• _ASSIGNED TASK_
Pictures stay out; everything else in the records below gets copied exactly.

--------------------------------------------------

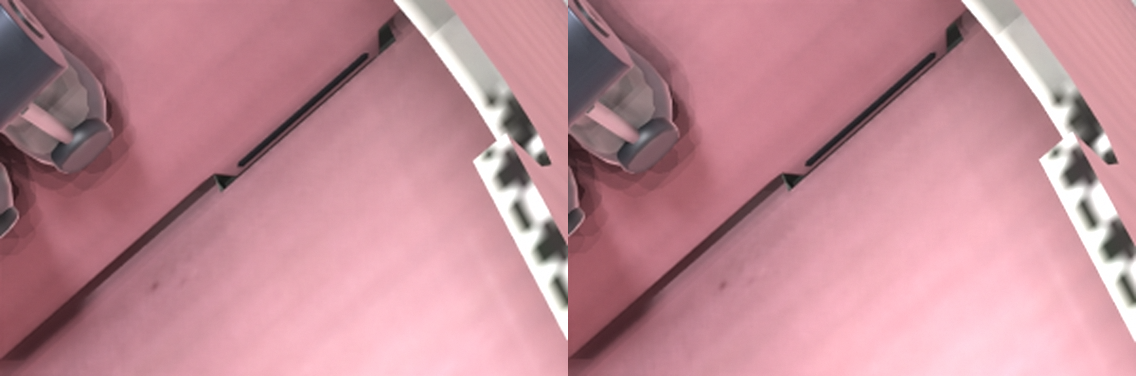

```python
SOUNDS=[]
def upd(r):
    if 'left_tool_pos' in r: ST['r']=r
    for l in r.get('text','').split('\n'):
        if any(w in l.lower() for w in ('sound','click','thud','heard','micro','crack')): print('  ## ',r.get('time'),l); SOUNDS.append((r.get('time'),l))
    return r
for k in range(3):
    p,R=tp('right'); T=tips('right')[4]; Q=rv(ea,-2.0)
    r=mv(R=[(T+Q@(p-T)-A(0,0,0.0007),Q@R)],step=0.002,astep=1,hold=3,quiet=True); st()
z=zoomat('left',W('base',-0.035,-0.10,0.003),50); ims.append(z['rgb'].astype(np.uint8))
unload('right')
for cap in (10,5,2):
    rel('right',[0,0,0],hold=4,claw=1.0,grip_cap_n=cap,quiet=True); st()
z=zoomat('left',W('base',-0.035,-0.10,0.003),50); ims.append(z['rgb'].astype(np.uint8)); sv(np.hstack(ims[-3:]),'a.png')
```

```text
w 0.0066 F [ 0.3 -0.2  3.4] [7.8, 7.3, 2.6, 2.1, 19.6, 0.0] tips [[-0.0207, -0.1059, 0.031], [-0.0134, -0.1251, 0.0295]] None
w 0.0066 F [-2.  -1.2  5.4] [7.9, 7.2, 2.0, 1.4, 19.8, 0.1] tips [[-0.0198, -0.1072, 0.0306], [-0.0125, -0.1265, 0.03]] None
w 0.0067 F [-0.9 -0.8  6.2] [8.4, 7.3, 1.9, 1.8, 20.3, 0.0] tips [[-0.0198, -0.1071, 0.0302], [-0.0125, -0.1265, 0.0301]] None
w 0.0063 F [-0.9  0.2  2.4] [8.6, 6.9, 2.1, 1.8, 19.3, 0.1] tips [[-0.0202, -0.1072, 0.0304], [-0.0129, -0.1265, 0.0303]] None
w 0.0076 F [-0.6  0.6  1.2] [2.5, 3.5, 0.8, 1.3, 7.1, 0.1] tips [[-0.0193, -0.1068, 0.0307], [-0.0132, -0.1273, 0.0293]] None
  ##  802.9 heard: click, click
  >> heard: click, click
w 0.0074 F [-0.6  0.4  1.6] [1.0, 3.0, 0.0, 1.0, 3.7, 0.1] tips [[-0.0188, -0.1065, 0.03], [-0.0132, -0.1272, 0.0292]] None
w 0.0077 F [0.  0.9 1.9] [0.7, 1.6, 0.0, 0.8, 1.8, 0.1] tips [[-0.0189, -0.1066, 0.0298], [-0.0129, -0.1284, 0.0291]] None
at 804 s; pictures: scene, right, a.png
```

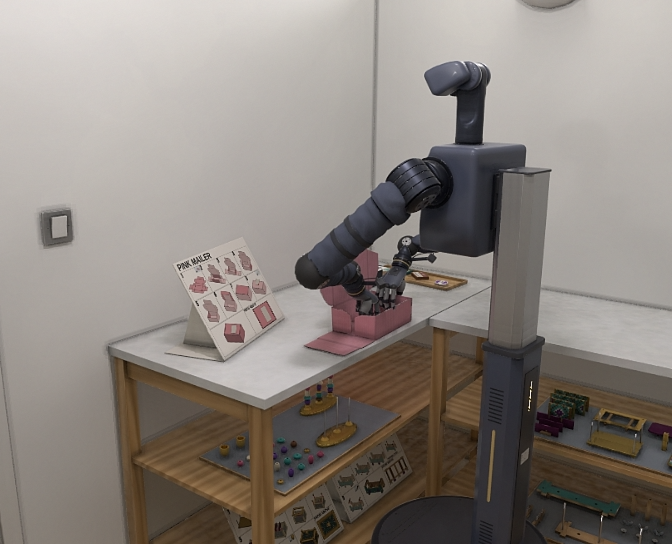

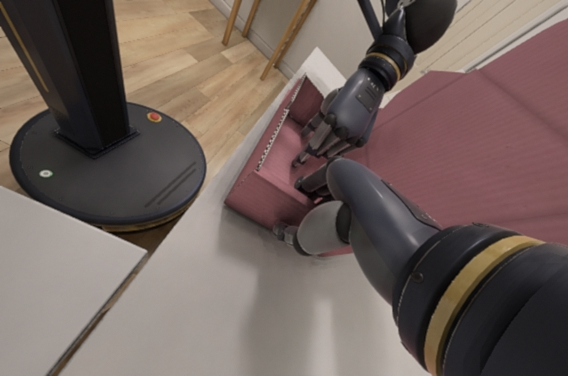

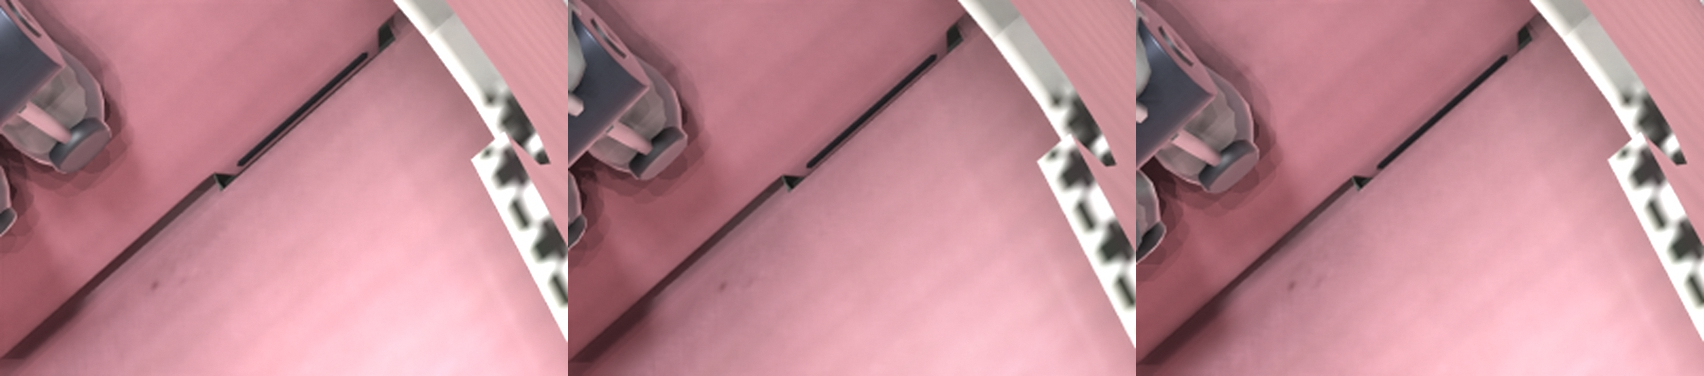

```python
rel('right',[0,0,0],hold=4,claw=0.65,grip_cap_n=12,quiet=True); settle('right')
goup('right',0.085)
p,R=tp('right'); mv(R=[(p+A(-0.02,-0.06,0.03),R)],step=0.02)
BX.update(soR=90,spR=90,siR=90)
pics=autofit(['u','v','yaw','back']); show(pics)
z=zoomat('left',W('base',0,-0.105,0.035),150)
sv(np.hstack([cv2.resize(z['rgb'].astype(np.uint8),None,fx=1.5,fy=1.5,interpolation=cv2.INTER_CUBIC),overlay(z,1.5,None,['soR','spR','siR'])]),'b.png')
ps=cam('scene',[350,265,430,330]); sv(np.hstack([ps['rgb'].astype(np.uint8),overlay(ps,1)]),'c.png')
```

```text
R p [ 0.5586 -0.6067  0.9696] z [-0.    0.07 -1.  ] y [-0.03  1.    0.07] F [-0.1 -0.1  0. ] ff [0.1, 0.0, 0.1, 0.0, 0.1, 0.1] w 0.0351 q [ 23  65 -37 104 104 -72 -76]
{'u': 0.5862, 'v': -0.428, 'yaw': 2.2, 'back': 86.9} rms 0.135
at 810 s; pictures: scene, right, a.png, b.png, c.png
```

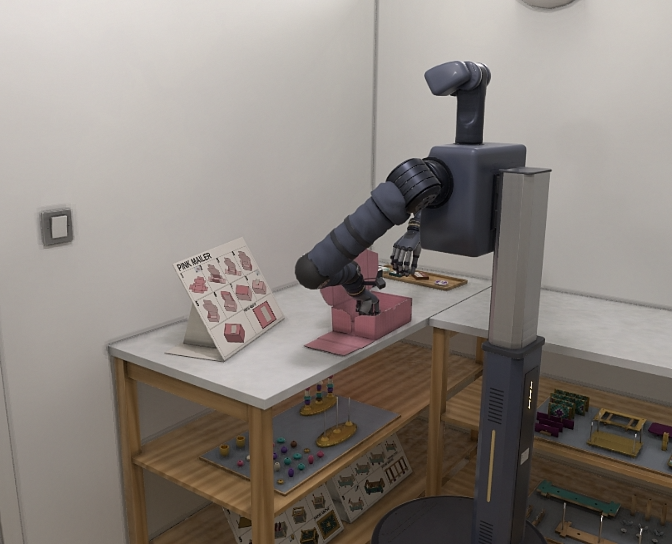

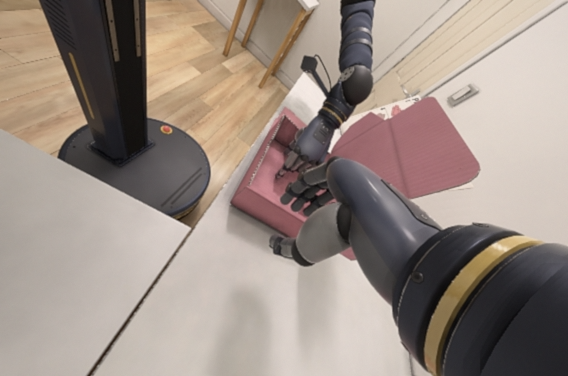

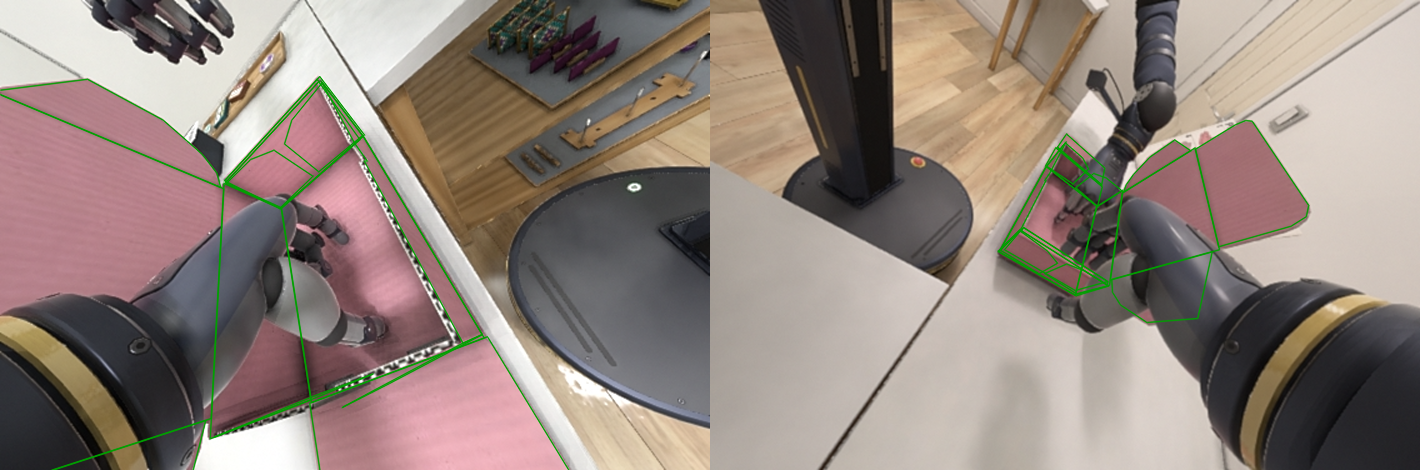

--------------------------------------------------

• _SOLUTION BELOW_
```python
SOUNDS=[]
def upd(r):
    if 'left_tool_pos' in r: ST['r']=r
    for l in r.get('text','').split('\n'):
        if any(w in l.lower() for w in ('sound','click','thud','heard','micro','crack')): print('  ## ',r.get('time'),l); SOUNDS.append((r.get('time'),l))
    return r
for k in range(3):
    p,R=tp('right'); T=tips('right')[4]; Q=rv(ea,-2.0)
    r=mv(R=[(T+Q@(p-T)-A(0,0,0.0007),Q@R)],step=0.002,astep=1,hold=3,quiet=True); st()
z=zoomat('left',W('base',-0.035,-0.10,0.003),50); ims.append(z['rgb'].astype(np.uint8))
unload('right')
for cap in (10,5,2):
    rel('right',[0,0,0],hold=4,claw=1.0,grip_cap_n=cap,quiet=True); st()
z=zoomat('left',W('base',-0.035,-0.10,0.003),50); ims.append(z['rgb'].astype(np.uint8)); sv(np.hstack(ims[-3:]),'a.png')
```

```text
w 0.0066 F [ 0.3 -0.2  3.4] [7.8, 7.3, 2.6, 2.1, 19.6, 0.0] tips [[-0.0207, -0.1059, 0.031], [-0.0134, -0.1251, 0.0295]] None
w 0.0066 F [-2.  -1.2  5.4] [7.9, 7.2, 2.0, 1.4, 19.8, 0.1] tips [[-0.0198, -0.1072, 0.0306], [-0.0125, -0.1265, 0.03]] None
w 0.0067 F [-0.9 -0.8  6.2] [8.4, 7.3, 1.9, 1.8, 20.3, 0.0] tips [[-0.0198, -0.1071, 0.0302], [-0.0125, -0.1265, 0.0301]] None
w 0.0063 F [-0.9  0.2  2.4] [8.6, 6.9, 2.1, 1.8, 19.3, 0.1] tips [[-0.0202, -0.1072, 0.0304], [-0.0129, -0.1265, 0.0303]] None
w 0.0076 F [-0.6  0.6  1.2] [2.5, 3.5, 0.8, 1.3, 7.1, 0.1] tips [[-0.0193, -0.1068, 0.0307], [-0.0132, -0.1273, 0.0293]] None
  ##  802.9 heard: click, click
  >> heard: click, click
w 0.0074 F [-0.6  0.4  1.6] [1.0, 3.0, 0.0, 1.0, 3.7, 0.1] tips [[-0.0188, -0.1065, 0.03], [-0.0132, -0.1272, 0.0292]] None
w 0.0077 F [0.  0.9 1.9] [0.7, 1.6, 0.0, 0.8, 1.8, 0.1] tips [[-0.0189, -0.1066, 0.0298], [-0.0129, -0.1284, 0.0291]] None
at 804 s; pictures: scene, right, a.png
```




```python
rel('right',[0,0,0],hold=4,claw=0.65,grip_cap_n=12,quiet=True); settle('right')
goup('right',0.085)
p,R=tp('right'); mv(R=[(p+A(-0.02,-0.06,0.03),R)],step=0.02)
BX.update(soR=90,spR=90,siR=90)
pics=autofit(['u','v','yaw','back']); show(pics)
z=zoomat('left',W('base',0,-0.105,0.035),150)
sv(np.hstack([cv2.resize(z['rgb'].astype(np.uint8),None,fx=1.5,fy=1.5,interpolation=cv2.INTER_CUBIC),overlay(z,1.5,None,['soR','spR','siR'])]),'b.png')
ps=cam('scene',[350,265,430,330]); sv(np.hstack([ps['rgb'].astype(np.uint8),overlay(ps,1)]),'c.png')
```

```text
R p [ 0.5586 -0.6067  0.9696] z [-0.    0.07 -1.  ] y [-0.03  1.    0.07] F [-0.1 -0.1  0. ] ff [0.1, 0.0, 0.1, 0.0, 0.1, 0.1] w 0.0351 q [ 23  65 -37 104 104 -72 -76]
{'u': 0.5862, 'v': -0.428, 'yaw': 2.2, 'back': 86.9} rms 0.135
at 810 s; pictures: scene, right, a.png, b.png, c.png
```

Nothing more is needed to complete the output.